Quando insegnavo all’Accademia, a Brera, i miei studenti erano autorizzati a passare nel mio studio anche fuori dalle ore di lezione, perché volevo che vedessero che io praticavo su di me ciò che io chiedevo loro di praticare e quella è una forma didattico/pedagogica potente. Mi sono accorto di quanto mi piacesse farlo, il docente. E mi sono accorto, soprattutto negli ultimi anni, all’Accademia di Bologna, laddove avevo creato una didattica in cui volevo insegnare l’arte facendo l’artista in classe. Anche con le parole, non solo che le azioni. In realtà l’artista è portatore di un ruolo di solitudine che necessita di relazioni, la complicità con amici, con le persone che frequentano lo studio. Si è comunque sottoposti e ci si rimette volentieri a questo ruolo: quello di essere soggetti ad un continuo esame».

 

«Quest’anno ho fatto tre mostre, e dopo centoventi/centotrenta mostre in tutta la mia vitacontinua Benaticredetemi, è sempre come la prima volta, perché non ci si abitua agli esami. Ma non per dire “gli esami non finiscono mai”, è che è giusto che, esponendosi, accetti anche di essere esaminato. La cosa bella del mio lavoro è proprio questa: di avere anche vanitosamente il desiderio di essere messi alla prova. Quindi è una costante ricerca di sfida con gli occhi degli altri».

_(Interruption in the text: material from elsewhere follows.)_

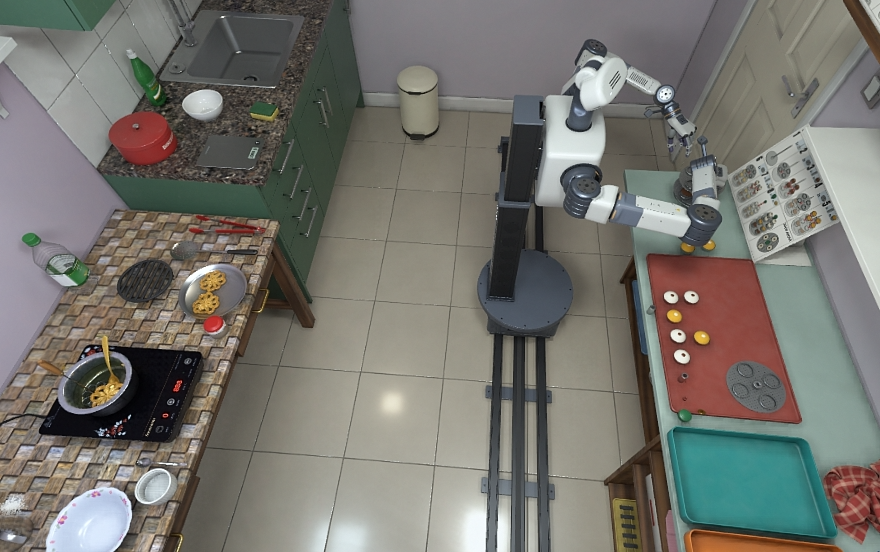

Credo, sia molto importante far sentire agli studenti, giovani o meno giovani, una vicinanza, culturale e umana. Consapevole che, tutto questo, non sarebbe possibile se dietro non ci fosse quel lavoro sull’arte, con l’arte, e per l’arte. Perché proprio questa disciplina del “fare” l’arte, presuppone che anche nella relazione con gli altri, didattica e umana, essa debba possedere le stesse caratteristiche e lo stesso affetto che provo nel momento in cui faccio il mio lavoro. Per esempio: rivedendomi un attimo con i bambini che mi circondano e mentre stavo facendo un piccolo “origami” con la mia tela, mentre la preparavo con quei gesti di piegatura, mi è venuto in mente per un attimo, quando mio padre mi fece, con un foglio di carta bianca, un primo aeroplanino di carta. E’ un ricordo preciso. Ero molto stupito nel vedere lavorare queste mani con un foglio di carta piegandola e dare vita a questo oggetto. Poi fece un gesto molto curioso che ricordo ancora adesso, quello del soffiare sulla punta di questo aeroplanino; e io non capivo che cosa fosse, cosa servisse quel gesto. Ecco, in quel momento, mentre ero in studio con i bambini di Mus-e che mi guardavano e con gli occhi spalancati, ed io stavo piegando la tela, mi è venuto in mente quel gesto.

Allora ho pensato che quei bambini erano come quegli aeroplanini di carta e che io ero lì per fare quel gesto… (quello di soffiare sulla punta dell’aeroplanino). Per farli staccare da terra e farli volare nelle cose dell’arte».